We've had complaints that deeply nested scopes are very hard to understand in our scope visualizer, so this might be both a visual / mental model win
It's also quite important then that we have good iteration scopes for every hierarchical scope
So the steps are:
- [ ] Add proper iteration scopes for our most popular languages, and good facets to track what they should be
- [ ] Update scope visualizer as described above
- [ ] https://github.com/cursorless-dev/cursorless/pull/2133
@AndreasArvidsson does this match our discussion? cc/ @josharian
Looks good
Note also that https://github.com/cursorless-dev/cursorless/issues/2137 becomes much more natural: we just apply "grand" to iteration scope and then proceed as normal
just had an example where I might not have wanted this behaviour:
aaa(bbb)
I had my cursor at the end of aaa and wanted to delete bbb, so said "chuck next arg". I think I would have been surprised if that behaved differently if the line were wrapped in a call, eg ccc(aaa(bbb))
My understanding of the desired functionality is:
- Be able to traverse siblings on the plane ignoring children
- Be able to traverse a flat list, this conflicts with the previous expectation (depth first search)
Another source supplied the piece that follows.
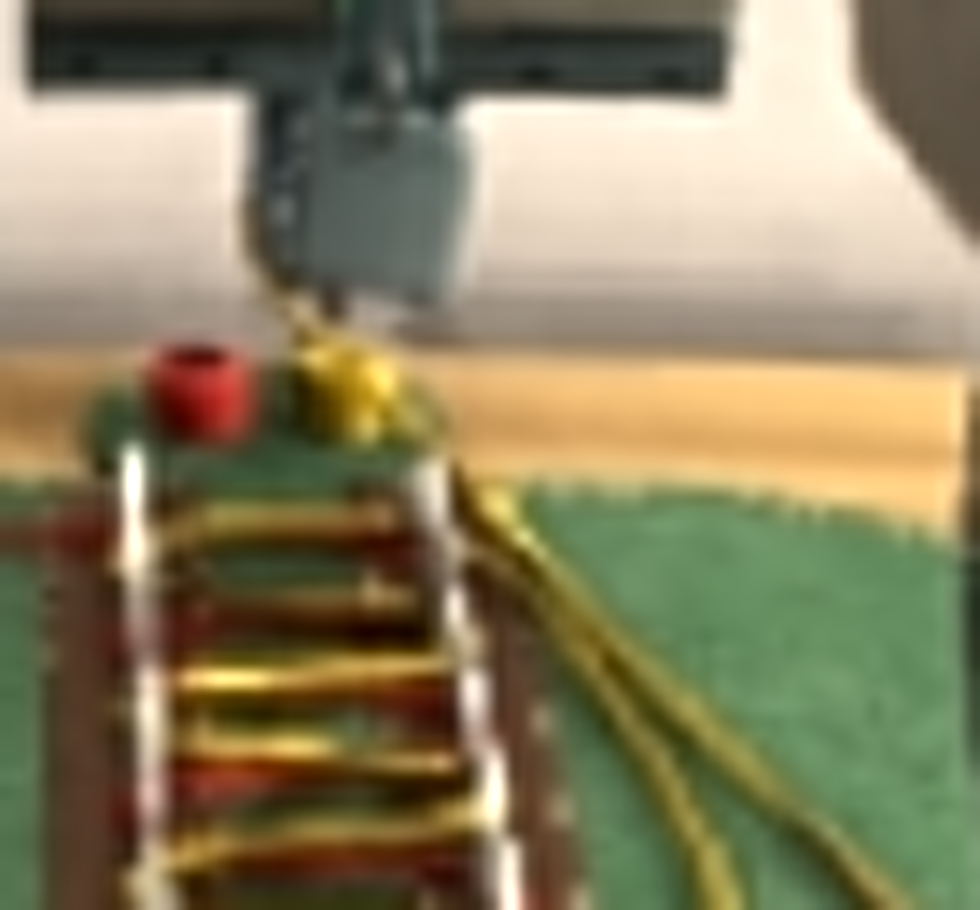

- Once all children are traversed pop and select containing parent
I feel like going to the parent once we have exhausted either all siblings or all children is non objectionable. I feel like being able to support both sibling only, as well as de first search both seem like reasonable expectations. The question is what should we default to?
- To avoid the issue brought in the last comment defaulting to flat will make sense.
For the unfortunate not default option we can add a meta modifier like take next sibling arg or take next flat arg
And here's another where I found today's "next" behaviour useful:
function usingSetting<T, U>(
section: string,
setting: string,
factory: (value: T) => U,
): U {
return vscodeApi.workspace.getConfiguration(section).get<boolean>(setting);
}
My cursor was in the function signature, and I just said "change next state" to change that return statement. I'm starting to get the feeling our intuitions maybe just differ here? I think in terms of today's implementation, where it is just dumb and moves forward until a statement starts
It's not only about intuition. That ordinal and relative behaves differently is 95% of the problem. Now you need two different intuitions which just doesn't work for me.
But for that example I don't agree. Next statement shouldn't be a child of the current in my mind.